A scream splits the air as wolves pounce upon her mother. They grab her by her flailing ankles and drag her toward the corrupt shrine until she lies before it.
The man pulls a knife from behind his back and slashes her throat. Yuki’s scream echoes in the night as her mother’s blood gushes down her front. She collapses on her side, a river of crimson flowing from her neck.
“Bring them!” he bellows. “Now! Hurry!”
All Yuki can do is cover her eyes and sob as the people around her scream, as blood gurgles from wounds, as bodies hit the dirt. The wind kicks up, howling through the trees. The moon’s bloody glow gets brighter, staining the forest crimson.
The man howls laughter. The wolves sing, and it almost sounds like a song of triumph. His laughter becomes shrill, almost like the cackling of a fox. His body changes as he shifts to something inhuman. The guard holding Yuki is distracted, in awe of what’s happening. His grip on her arm is loose. The time is now. She stamps on his foot as hard as she can, and when he screams, his grip slackens. Yuki runs, and she doesn’t look back.

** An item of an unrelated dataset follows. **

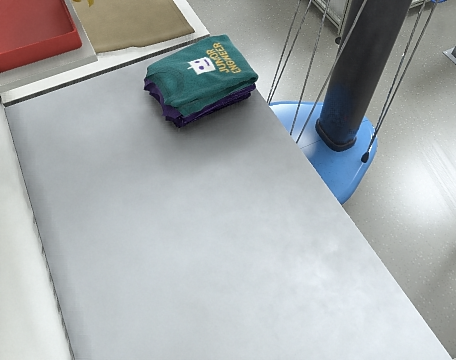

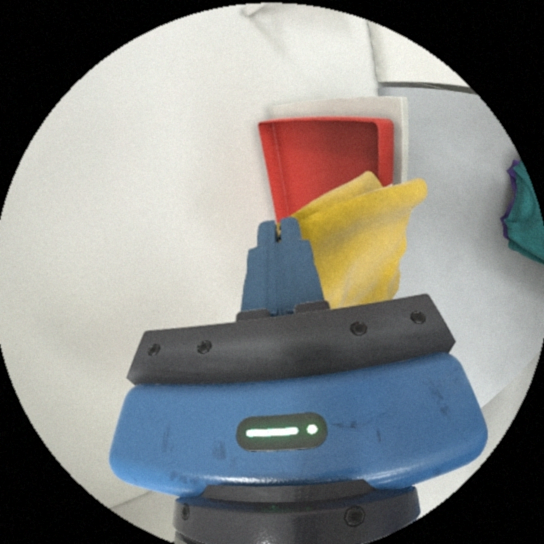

She was lost in the woods for days until hikers found her and helped her finally get home.
I don’t realize I’ve been holding my breath as Yuki tells her story. I suck in a gulp of air, hands in fists in my lap. At some point, I stopped taking notes, too spellbound by Yuki’s story.
“What were they summoning?” I croak.
“A kitsune.” A fox spirit. Those exist, too? “But not just any kitsune, dear. Do you know the legend of Tamano-no-Mae?”
“I think so.”
She smiles, clearly excited to tell this story. “During the Muromachi Era, it is written that an evil lord plotted to kill Emperor Toba. He hired a woman to seduce the emperor and assassinate him. Her beauty and intelligence enraptured the emperor, and she became his courtesan. But slowly, the emperor became gravely ill. He aged rapidly, and no one could understand why. When an astrologer arrived to treat the emperor’s ailing condition, he discovered the courtesan’s secret. She was a nine-tailed kitsune. Her identity revealed, she fled the emperor’s court. The great warriors Kazusa-no-suke and Miura-no-suke hunted her down, but while they slew her body, Tamano-no-Mae’s spirit endured. It was believed that her spirit embedded itself in the Sessho-seki—the Killing Stone.” A grim expression twists her mouth. “However, the stone was stolen many years ago. Not long before I was abducted, in fact.”

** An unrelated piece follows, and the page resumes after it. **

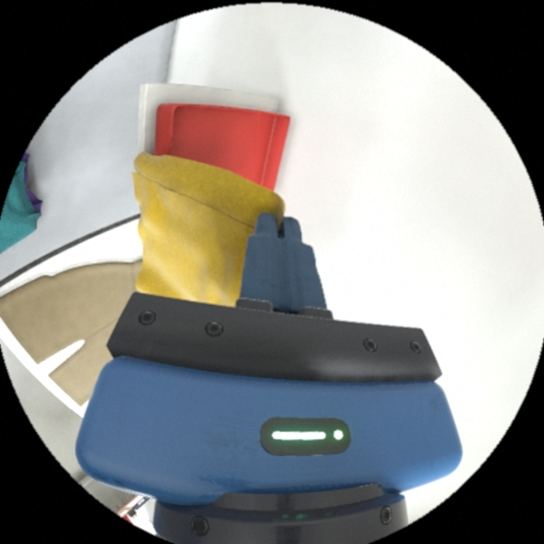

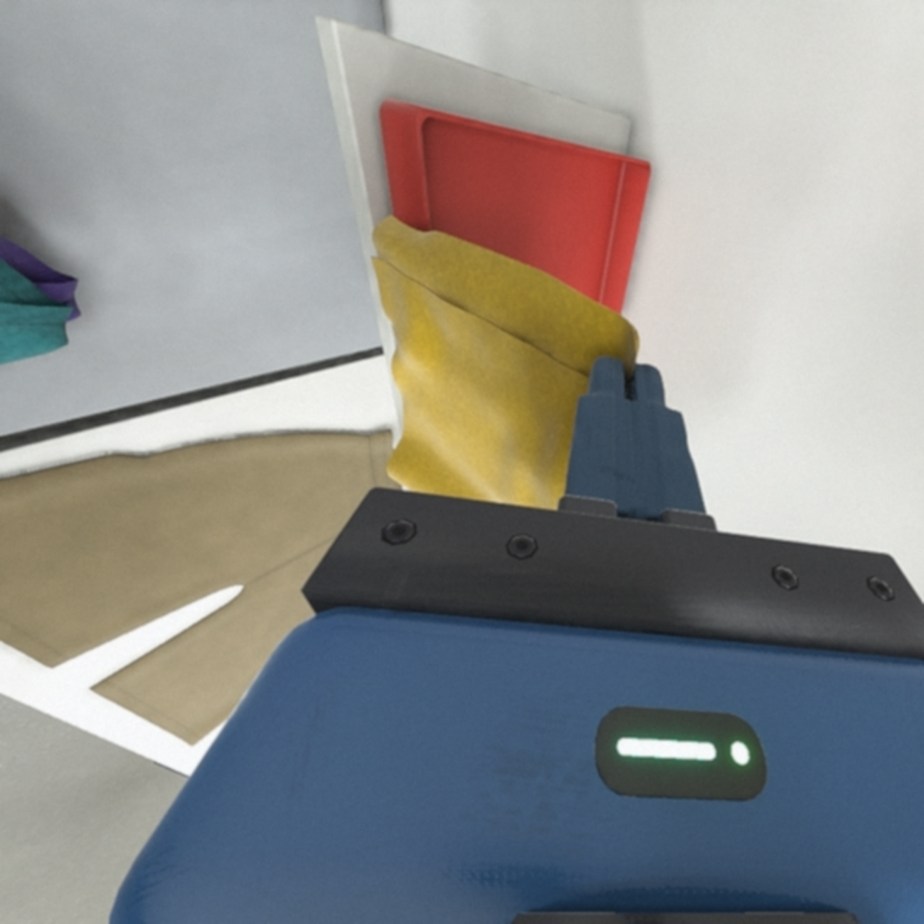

Understanding makes my mouth run dry. “So if her spirit was contained within the stone… then when your abductor broke it—”
She nods sullenly. “He released her spirit and allowed her to possess him.”
Ami’s eyes are wide, cheeks bright red. “I… I’m sorry, Onodera. Grandma, that’s not what happened.”
“It is!” Yuki snaps.
Laughing with embarrassment, Ami suddenly springs up. “I think it’s time that you left, Onodera. I’m so sorry for wasting your time.” She all but walks me out the door. Before the door closes, she says, “Grandma! I told you to tell him what you told the papers! He’s going to think you’re crazy!”
For several seconds, I’m frozen in the hallway. My mind won’t stop spinning.
A kitsune.
If I didn’t know about the existence of werewolves, I wouldn’t have believed this story for a second. I’ve heard about kitsune from folktales. They’re fox spirits who sometimes possess humans, usually women just like Tamano-no-Mae. But according to Yuki’s story, kitsune are real, and they’re nothing like the folktales. They’re worse.
Is there a kitsune among the Namikawa-kai or the Takada-kai?
I wanted a big story, well I’ve got one.
I don’t know if I can do this… but I’m going to give it my all.